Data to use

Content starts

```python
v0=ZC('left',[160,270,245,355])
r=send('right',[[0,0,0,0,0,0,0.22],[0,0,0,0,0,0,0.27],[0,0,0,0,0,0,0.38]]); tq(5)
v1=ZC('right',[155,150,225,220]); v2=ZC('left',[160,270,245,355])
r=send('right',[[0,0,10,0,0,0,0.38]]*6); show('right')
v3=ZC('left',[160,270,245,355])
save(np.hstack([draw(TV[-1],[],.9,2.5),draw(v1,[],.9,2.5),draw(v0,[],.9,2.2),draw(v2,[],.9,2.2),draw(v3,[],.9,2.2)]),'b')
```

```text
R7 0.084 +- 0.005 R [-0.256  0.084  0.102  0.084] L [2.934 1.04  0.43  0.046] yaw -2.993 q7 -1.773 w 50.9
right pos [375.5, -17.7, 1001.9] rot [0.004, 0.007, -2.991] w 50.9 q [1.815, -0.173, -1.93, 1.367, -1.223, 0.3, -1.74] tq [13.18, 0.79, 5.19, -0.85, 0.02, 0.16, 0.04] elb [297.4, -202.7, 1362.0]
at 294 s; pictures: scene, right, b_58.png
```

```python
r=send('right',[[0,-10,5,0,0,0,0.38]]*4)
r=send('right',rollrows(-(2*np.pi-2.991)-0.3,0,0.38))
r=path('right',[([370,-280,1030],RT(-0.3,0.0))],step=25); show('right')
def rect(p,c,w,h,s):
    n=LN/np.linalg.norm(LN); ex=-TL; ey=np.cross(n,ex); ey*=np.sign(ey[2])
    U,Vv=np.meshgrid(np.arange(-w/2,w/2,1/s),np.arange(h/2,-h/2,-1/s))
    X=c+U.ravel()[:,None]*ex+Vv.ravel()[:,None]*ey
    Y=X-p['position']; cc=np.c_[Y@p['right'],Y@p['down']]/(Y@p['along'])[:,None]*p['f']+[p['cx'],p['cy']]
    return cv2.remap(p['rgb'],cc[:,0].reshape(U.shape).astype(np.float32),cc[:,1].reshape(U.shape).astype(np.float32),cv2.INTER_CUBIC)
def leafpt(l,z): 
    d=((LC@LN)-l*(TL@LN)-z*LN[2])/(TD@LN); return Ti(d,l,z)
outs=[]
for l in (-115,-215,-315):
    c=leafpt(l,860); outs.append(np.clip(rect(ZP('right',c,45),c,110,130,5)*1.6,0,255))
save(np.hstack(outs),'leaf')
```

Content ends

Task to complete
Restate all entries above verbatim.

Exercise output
```python
v0=ZC('left',[160,270,245,355])
r=send('right',[[0,0,0,0,0,0,0.22],[0,0,0,0,0,0,0.27],[0,0,0,0,0,0,0.38]]); tq(5)
v1=ZC('right',[155,150,225,220]); v2=ZC('left',[160,270,245,355])
r=send('right',[[0,0,10,0,0,0,0.38]]*6); show('right')
v3=ZC('left',[160,270,245,355])
save(np.hstack([draw(TV[-1],[],.9,2.5),draw(v1,[],.9,2.5),draw(v0,[],.9,2.2),draw(v2,[],.9,2.2),draw(v3,[],.9,2.2)]),'b')
```

```text
R7 0.084 +- 0.005 R [-0.256  0.084  0.102  0.084] L [2.934 1.04  0.43  0.046] yaw -2.993 q7 -1.773 w 50.9
right pos [375.5, -17.7, 1001.9] rot [0.004, 0.007, -2.991] w 50.9 q [1.815, -0.173, -1.93, 1.367, -1.223, 0.3, -1.74] tq [13.18, 0.79, 5.19, -0.85, 0.02, 0.16, 0.04] elb [297.4, -202.7, 1362.0]
at 294 s; pictures: scene, right, b_58.png
```

```python
r=send('right',[[0,-10,5,0,0,0,0.38]]*4)
r=send('right',rollrows(-(2*np.pi-2.991)-0.3,0,0.38))
r=path('right',[([370,-280,1030],RT(-0.3,0.0))],step=25); show('right')
def rect(p,c,w,h,s):
    n=LN/np.linalg.norm(LN); ex=-TL; ey=np.cross(n,ex); ey*=np.sign(ey[2])
    U,Vv=np.meshgrid(np.arange(-w/2,w/2,1/s),np.arange(h/2,-h/2,-1/s))
    X=c+U.ravel()[:,None]*ex+Vv.ravel()[:,None]*ey
    Y=X-p['position']; cc=np.c_[Y@p['right'],Y@p['down']]/(Y@p['along'])[:,None]*p['f']+[p['cx'],p['cy']]
    return cv2.remap(p['rgb'],cc[:,0].reshape(U.shape).astype(np.float32),cc[:,1].reshape(U.shape).astype(np.float32),cv2.INTER_CUBIC)
def leafpt(l,z): 
    d=((LC@LN)-l*(TL@LN)-z*LN[2])/(TD@LN); return Ti(d,l,z)
outs=[]
for l in (-115,-215,-315):
    c=leafpt(l,860); outs.append(np.clip(rect(ZP('right',c,45),c,110,130,5)*1.6,0,255))
save(np.hstack(outs),'leaf')
```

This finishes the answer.